Objective: To investigate the clinical profile of myocardial infarction (MI) due to retrograde aortic dissection of aortic root and the relevant predictors of in-hospital death.
Methods: The clinical data of 207 consecutive patients with type A aortic dissection (AD), who were hospitalized and underwent operation between December 2003 and October 2007, were analyzed retrospectively.

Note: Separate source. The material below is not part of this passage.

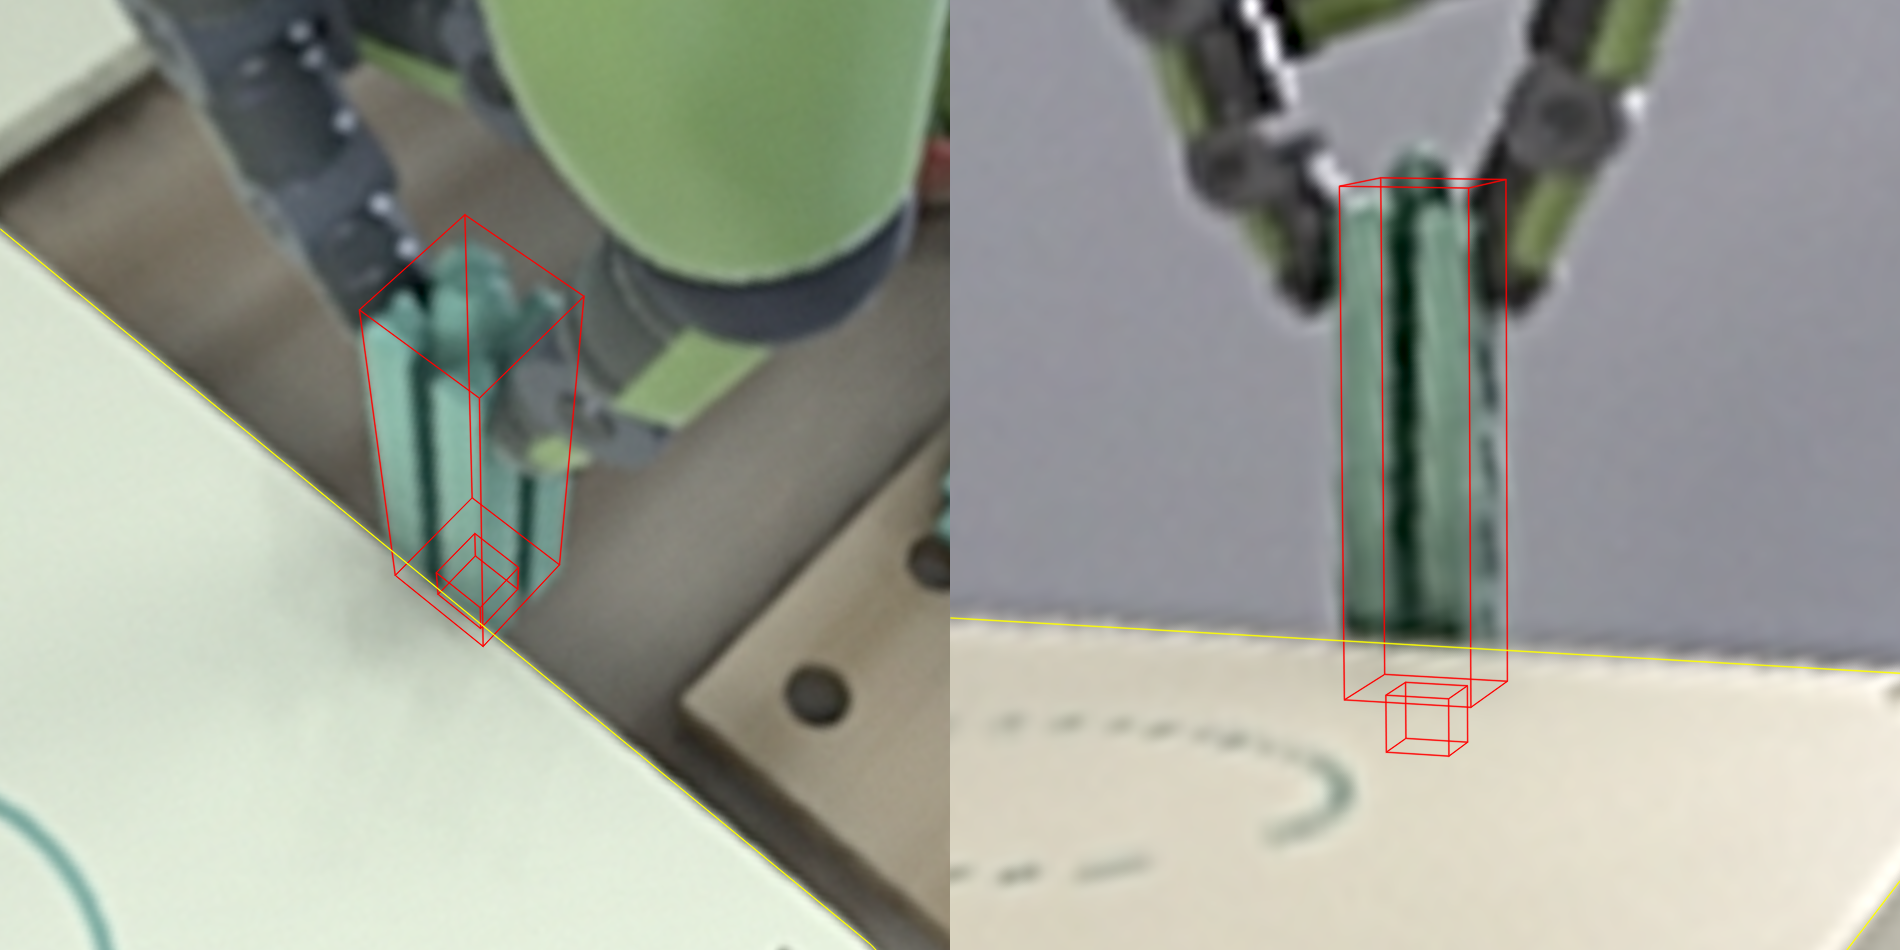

Results: Eight of the 207 patients were diagnosed as with MI due to retrograde aortic dissection of aortic root, 6 males and 2 females, aged (49 +/- 14). Surgical repair of the aorta and coronary revascularization was implanted: ascending aorta replacement in 2 cases, hemi-arch replacement in 5 cases, arch replacement in 1 case; coronary artery bypass grafting in 5 cases, and coronary repair in 3 cases. In-hospital death occurred in 4 of the 8 patients (50%) who all had preoperative renal insufficiency and developed acute renal failure (ARF) after surgery. Univariate analysis identified preoperative renal insufficiency an independent predictor of in-hospital death (The preoperative serum creatinine (sCr) level of the surviving patients was (80 +/- 30) micromol/L, significantly lower than that of the deceased patients [(176 +/- 67) micromol/L, P = 0.02]. There were no significant differences in other parameters between the surviving and deceased groups.
Conclusion: MI due to type A AD is associated with high operative mortality. Preoperative renal insufficiency attributes to development of ARF after surgery and the unfavorable outcome. Renal function before surgery is essential for risk stratification in this lethal condition.